摘要: 叶面积影响着树木干物质的生产,进而影响树木乃至整个林分的生长,而叶面积准确估计对分析树木和林分生长具有重要作用.本研究基于黑龙江省长白落叶松人工林中76株解析木数据,分别建立枝条层面和单木层面的叶面积预估模型.结果表明: 考虑样木层次随机效应的最优枝条叶面积混合效应模型包含lnBD(BD为枝条基径)、lnRDINC(RDINC为相对着枝深度)和lnCR(CR为冠长率)3个随机效应参数,具体形式为:lnBLA=β1+(β2+b2)lnBD+(β3+b3)lnRDINC+β4lnDBH+β5lnHT/DBH+(β6+b6)lnCR,其中:βibi分别是模型的固定效应参数和随机效应参数;DBH为树木胸高处直径;HT/DBH为树高与胸径的比值.模型的修正决定系数(Ra2)为0.90,均方根误差(RMSE)为0.5477,平均偏差(ME)为-0.03,平均绝对偏差(MAE)为0.24,预测精度(P)为91%,枝条叶面积预估模型的预估效果较好.以枝条叶面积预估模型为基础,计算树冠叶面积并建立树冠叶面积预估模型,最终形式为:lnCLA=γ0+γ1lnDBH+γ2CR,其中,γi为模型参数.似然比检验结果(P>0.05)说明该模型不用考虑样地层次的随机效应.本研究所建立的立木树冠叶面积预估模型的决定系数(R2)为0.87,RMSE为0.3847,拟合效果好,可以很好地预测人工长白落叶松立木树冠叶面积,为以后叶面积分布和光合作用的研究提供了理论基础.

Abstract: Leaf area influences dry matter production of trees, as well as the growth of trees and forest stands. The accurate estimation of leaf area plays an important role in analyzing the growth of trees and forest stands. Based on data of 76 Larix olgensis trees in a plantation of Heilongjiang Province, predicting models of branch leaf area (BLA) and crown leaf area (CLA) were constructed, respectively. The results showed that a form of lnBLA=β1+(β2+b2)lnBD+(β3+b3)lnRDINC+β4lnDBH+β5lnHT/DBH+(β6+b6)lnCR was selected as the optimal BLA mixed-effect model with the considera-tion of tree-level random effects, composed of three random-effect on lnBD, lnRDINC and lnCR (βi represented model fixed parameters, bi represented model random-effect parameters, BD was branch diameter, RDINC was the relative depth into crown from tree apex, DBH was tree diameter at breast height, HT/DBH represented the ratio of tree height to DBH, and CR represented the ratio of crown length to tree height).
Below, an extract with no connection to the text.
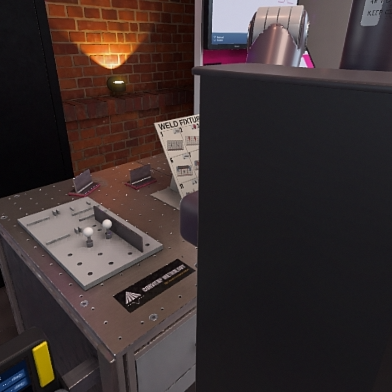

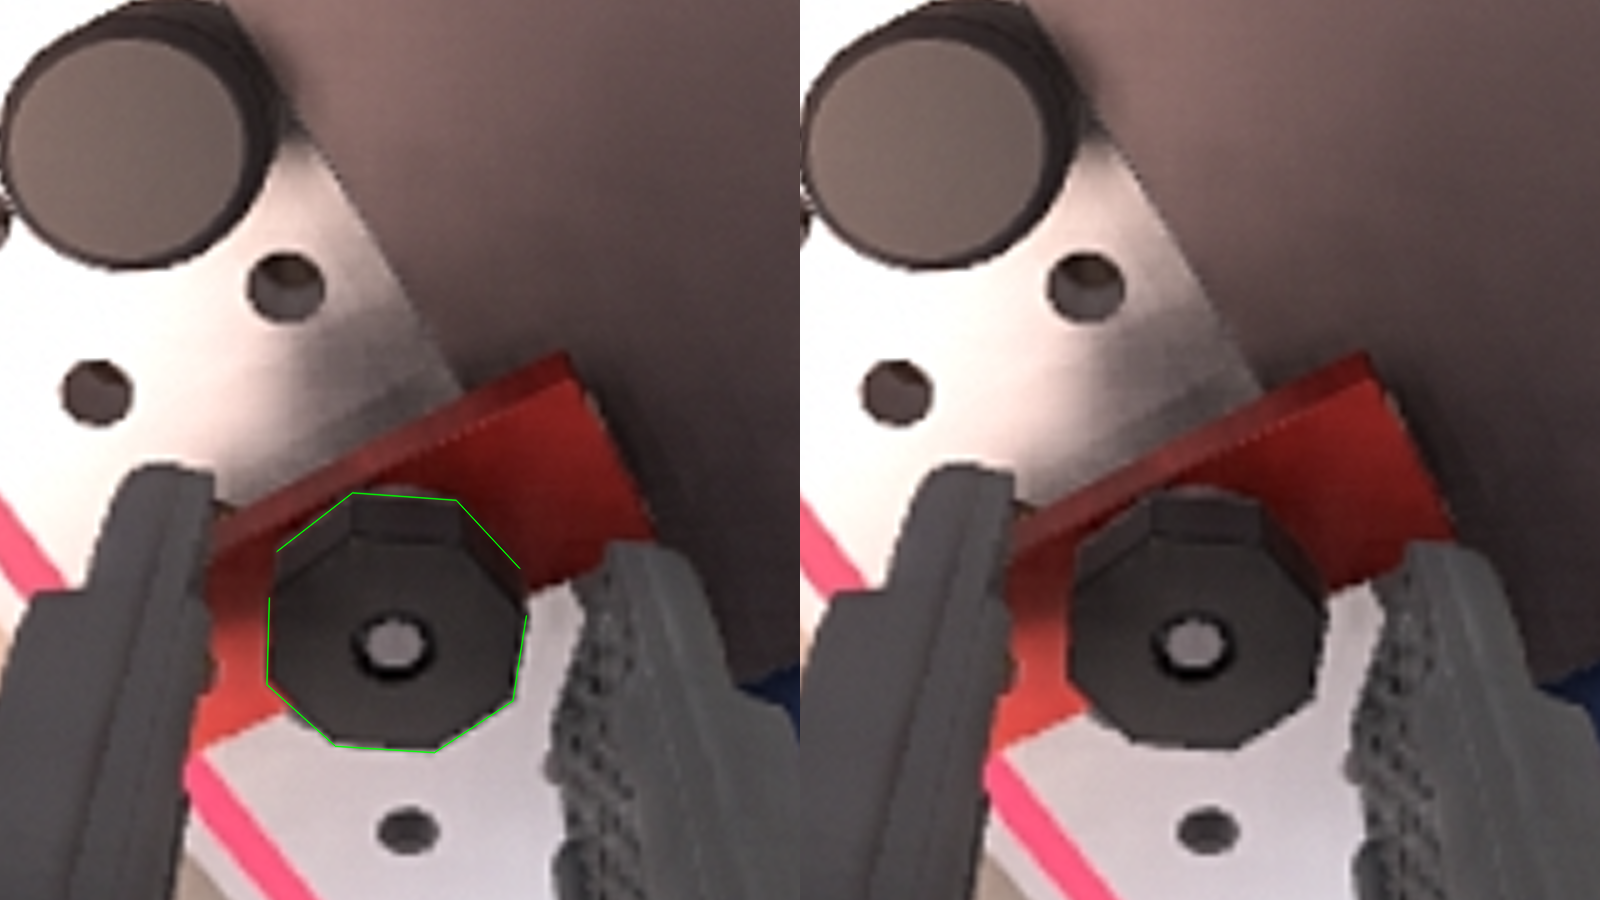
The adjusted coefficient of determination (Ra2), residual mean squares error (RMSE), mean error (ME), mean absolute error (MAE) and precision estimation (P) of the optimal BLA mixed model were 0.90, 0.5477, -0.03, 0.24 and 91%, respectively, indicating the model had a good performance in predicting. The CLA was calculated by predicted values of all branches based on developed BLA model and the final form of CLA model was as follows: lnCLA=γ0+γ1lnDBH+γ2CR (γi, model parameters). Results of likelihood ratio test (P>0.05) showed that plot-level random effect had no influence on the model performance, which can be ignored. The CLA model got a good-fitting effect with R2 and RMSE being 0.87 and 0.3847, respectively. The CLA predicting model developed in this study could provide a good prediction of CLA for L. olgensis trees and provided a theoretical basis for the research on distribution of leaf area and photosynthesis.